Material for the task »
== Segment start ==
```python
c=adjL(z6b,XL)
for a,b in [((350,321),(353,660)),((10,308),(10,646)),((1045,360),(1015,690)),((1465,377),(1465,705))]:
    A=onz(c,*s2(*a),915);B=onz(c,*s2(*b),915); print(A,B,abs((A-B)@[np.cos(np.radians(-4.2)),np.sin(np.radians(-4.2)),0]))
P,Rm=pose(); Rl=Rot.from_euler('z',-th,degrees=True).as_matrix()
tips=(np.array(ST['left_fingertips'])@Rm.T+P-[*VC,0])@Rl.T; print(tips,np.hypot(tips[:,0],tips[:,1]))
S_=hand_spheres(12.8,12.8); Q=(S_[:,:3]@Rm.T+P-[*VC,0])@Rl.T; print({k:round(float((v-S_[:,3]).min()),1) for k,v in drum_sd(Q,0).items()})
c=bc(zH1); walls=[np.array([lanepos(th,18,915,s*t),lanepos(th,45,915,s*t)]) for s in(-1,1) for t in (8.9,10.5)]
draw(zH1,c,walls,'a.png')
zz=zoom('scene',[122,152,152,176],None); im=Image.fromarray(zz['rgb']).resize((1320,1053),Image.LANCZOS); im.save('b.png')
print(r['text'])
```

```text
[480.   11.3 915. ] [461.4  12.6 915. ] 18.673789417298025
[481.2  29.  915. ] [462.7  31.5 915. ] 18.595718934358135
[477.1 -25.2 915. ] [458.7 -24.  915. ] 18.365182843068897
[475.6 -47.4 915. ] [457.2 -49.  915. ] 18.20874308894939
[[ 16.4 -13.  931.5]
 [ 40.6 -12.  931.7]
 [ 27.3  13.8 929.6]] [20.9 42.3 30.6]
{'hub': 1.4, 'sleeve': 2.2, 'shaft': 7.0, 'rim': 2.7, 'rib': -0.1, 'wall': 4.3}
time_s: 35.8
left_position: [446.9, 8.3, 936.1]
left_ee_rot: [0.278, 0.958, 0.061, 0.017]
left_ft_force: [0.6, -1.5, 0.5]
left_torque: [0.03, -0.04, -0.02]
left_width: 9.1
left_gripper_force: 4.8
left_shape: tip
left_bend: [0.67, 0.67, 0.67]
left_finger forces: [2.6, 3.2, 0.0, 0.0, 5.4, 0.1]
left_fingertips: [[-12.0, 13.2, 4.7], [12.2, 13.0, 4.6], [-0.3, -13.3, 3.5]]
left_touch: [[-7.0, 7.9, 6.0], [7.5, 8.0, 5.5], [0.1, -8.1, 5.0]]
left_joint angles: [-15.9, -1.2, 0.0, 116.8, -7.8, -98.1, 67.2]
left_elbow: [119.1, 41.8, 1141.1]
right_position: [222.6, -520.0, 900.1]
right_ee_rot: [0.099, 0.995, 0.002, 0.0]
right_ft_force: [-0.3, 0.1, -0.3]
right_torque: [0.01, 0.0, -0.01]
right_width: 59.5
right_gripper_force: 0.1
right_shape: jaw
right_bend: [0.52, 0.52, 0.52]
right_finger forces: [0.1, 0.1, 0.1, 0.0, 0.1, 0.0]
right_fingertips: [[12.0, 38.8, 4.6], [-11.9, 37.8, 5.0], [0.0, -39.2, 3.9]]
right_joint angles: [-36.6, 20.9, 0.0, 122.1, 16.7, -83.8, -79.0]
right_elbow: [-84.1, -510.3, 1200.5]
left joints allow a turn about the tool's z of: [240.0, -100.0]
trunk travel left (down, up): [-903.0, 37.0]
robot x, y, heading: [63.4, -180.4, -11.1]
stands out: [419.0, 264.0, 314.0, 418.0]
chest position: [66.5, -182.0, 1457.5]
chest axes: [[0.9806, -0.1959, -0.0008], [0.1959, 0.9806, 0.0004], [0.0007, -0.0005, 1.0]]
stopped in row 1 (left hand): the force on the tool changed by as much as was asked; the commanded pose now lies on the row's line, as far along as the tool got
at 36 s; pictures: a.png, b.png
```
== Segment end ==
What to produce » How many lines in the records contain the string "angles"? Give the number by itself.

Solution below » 2